Tuesday, January 17, 2006

4 degrees

Back to some politically based discussion....

Since I hit ground in Germany, I have noticed that I just can't bring myself to watch the news anymore or hear reports on activities in Iraq. I can't even bring myself to watch the videos I made. When asked to play them for people, I walk out of the room. I still feel naked without my machine gun at my side, still dream about being on convoys and being around Iraqis. My driving has surprisingly adjusted quickly. I was worried that I would find myself driving down the middle, swerving from roadside trash, but no. I know it will talk a while to 'normalize' - whatever that means in my case.

Previously, I had alluded to certain situations in the war that just seem to smell rotten to me. One in particular I just can't bring myself to resolve, I just don't see how this fits. Here it goes...

Standing at LSA Anaconda during a convoy mission, I started to look around at my surroundings. Knowing that Anaconda is bothered by a "mortar attack" daily; sometimes 1, sometimes up to 3 or 4, I began to wonder from where these insurgents were launching their attacks. Several questions popped into my head that I stil ldon't understand. First, if you had a cache of dozens or hundreds of mortars as they apparently do, why would you only launch a few at a time? That's not an attack, that's just being a pain in the ass. And second, it is a pain in the ass with no result because they rarely ever hit anything. Seemingly they launch from the same vector daily and hit the same relative nothing. So why launch so few at so little so frequently? Geurilla warfare is intended to wear down the enemy by attrition and erosion, understood. But this is just negligible. At worst when 3 mortars hit, an alarm goes off and we don our full battle rattle to walk around in. Wow.
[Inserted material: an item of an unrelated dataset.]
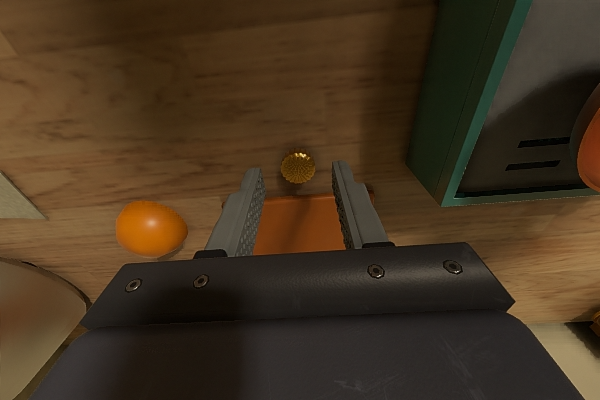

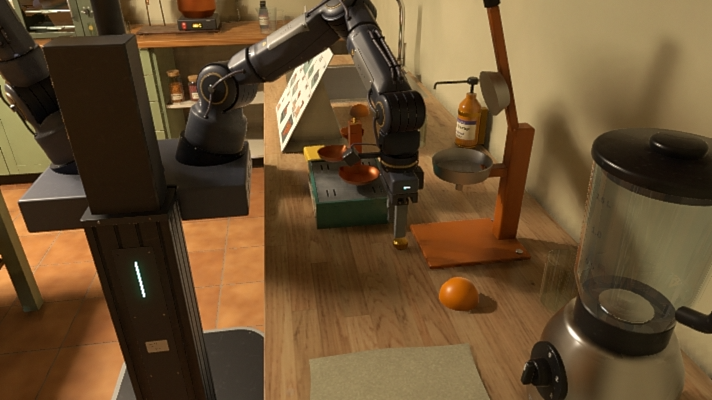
So as I stood there looking around, I realized that I was maybe 50 meters from the perimeter. That perimeter consisted of a chain-link fence wrapped in razor wire, with a single guard post. On the other side of the fence was the paved road we travelled in on, then a field of watermelon or something. Probably a 1/4 mile from my location then, on the other side of the field, is a fig grove thick enough to hide in, deep enough to hide a mortar tube behind. So quickly calculating distance and cover, I realized how easy and effective it would be to launch mortars from the other side of the fig grove since exactly behind me was some of the most dense area of buildings and people on Anaconda. No way you couldn't hit it. Plenty of farmers milling around in those fields all day, all night. Too perfect. Then I remembered some things.
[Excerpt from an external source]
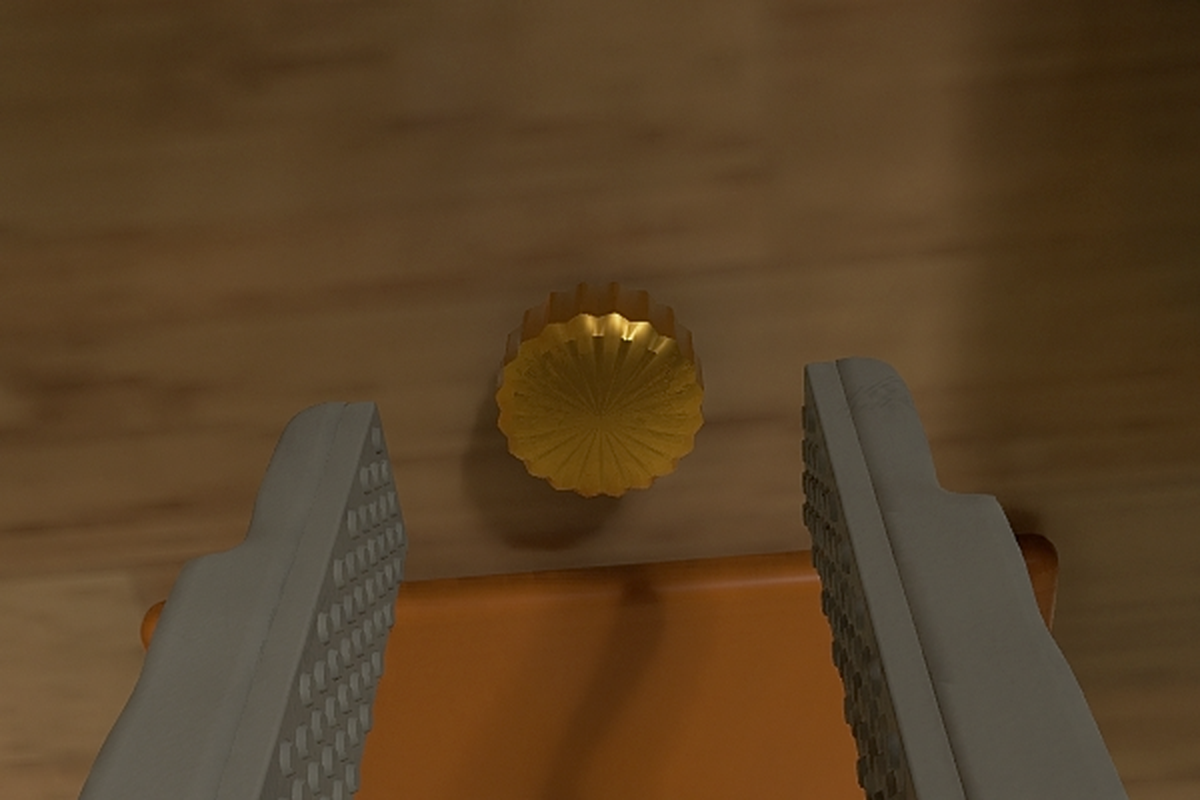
It still bothers me that this situation is on my mind. The fighting in Iraq does not make sense. I don't mean us being there is illigitimate, I don't mean war is stupid. No, I mean that the type of, amount of, and locations of the conflicts just do not add up. What does that mean to me? Easy, a grand theatrical production for the purposes of money laundering and backdoor imperialism. The greatest shame is that so many of us have suffered or died for these activities. Paranoid? Maybe, but I can't explain what I've seen anymore.

5 Comments:

Anonymous Anonymous said...

A few words...Bo Gritz...Golden Triangle...George Bush the First.

13:17  
Blogger Dorman said...

Yes, saw that movie which seems like a game plan for both the Clinton and Bush admins.

I think that this chick that got kidnapped...besides being HOT...is a success for the insurgency. The ligitimate insurgency, because how many of us even knew that any women were being detained and for what reasons?

15:36  
Blogger rev. billy bob gisher ©2008 said...

how dare you suggest that things are not well thought out.

well, that's what i get for saying stuff like that.

13:12  
Blogger brainhell said...

> ...when 3 mortars hit, an alarm goes off and we don our full battle rattle to walk around in.

From the insurgent weenie perspective that's just great. The 'mortaring' psyops for them.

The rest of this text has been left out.